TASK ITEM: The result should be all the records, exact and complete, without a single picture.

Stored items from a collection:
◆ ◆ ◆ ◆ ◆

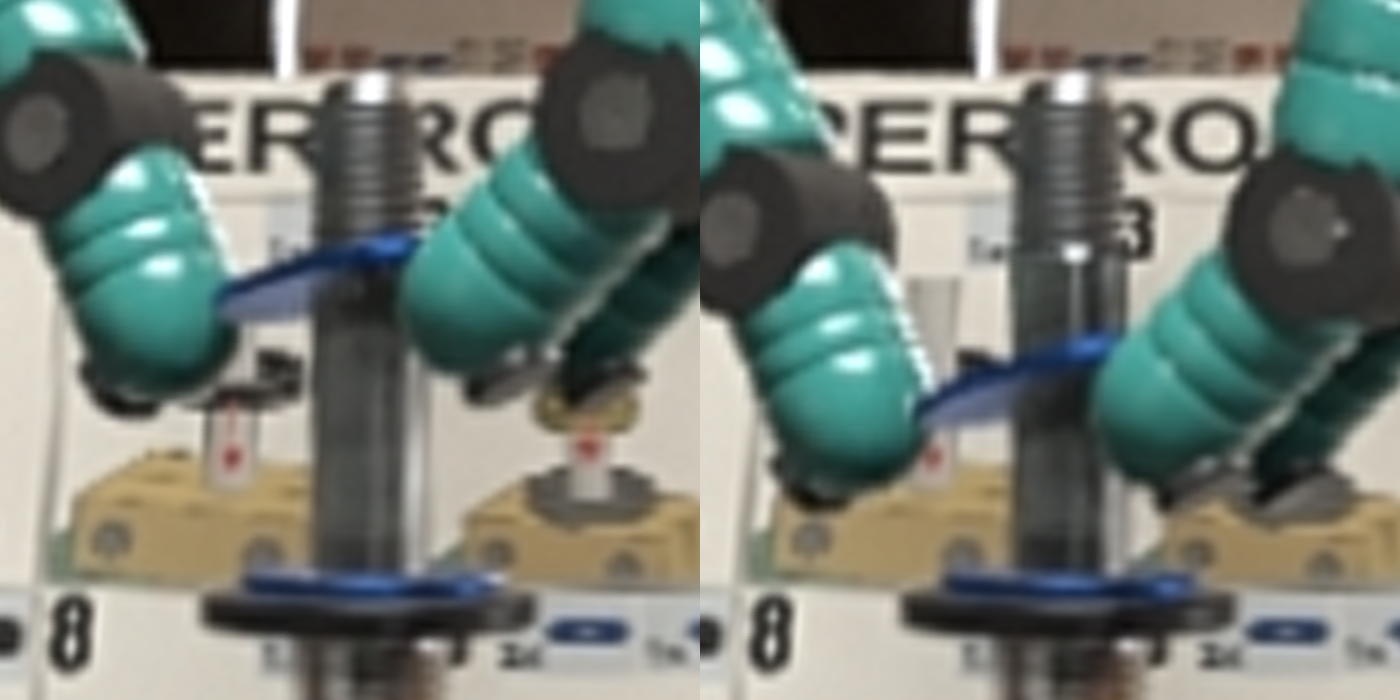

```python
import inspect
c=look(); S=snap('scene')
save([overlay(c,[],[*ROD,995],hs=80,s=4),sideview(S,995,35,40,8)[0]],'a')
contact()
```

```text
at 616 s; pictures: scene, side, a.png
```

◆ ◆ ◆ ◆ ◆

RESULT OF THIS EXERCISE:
```python
import inspect
c=look(); S=snap('scene')
save([overlay(c,[],[*ROD,995],hs=80,s=4),sideview(S,995,35,40,8)[0]],'a')
contact()
```

```text
at 616 s; pictures: scene, side, a.png
```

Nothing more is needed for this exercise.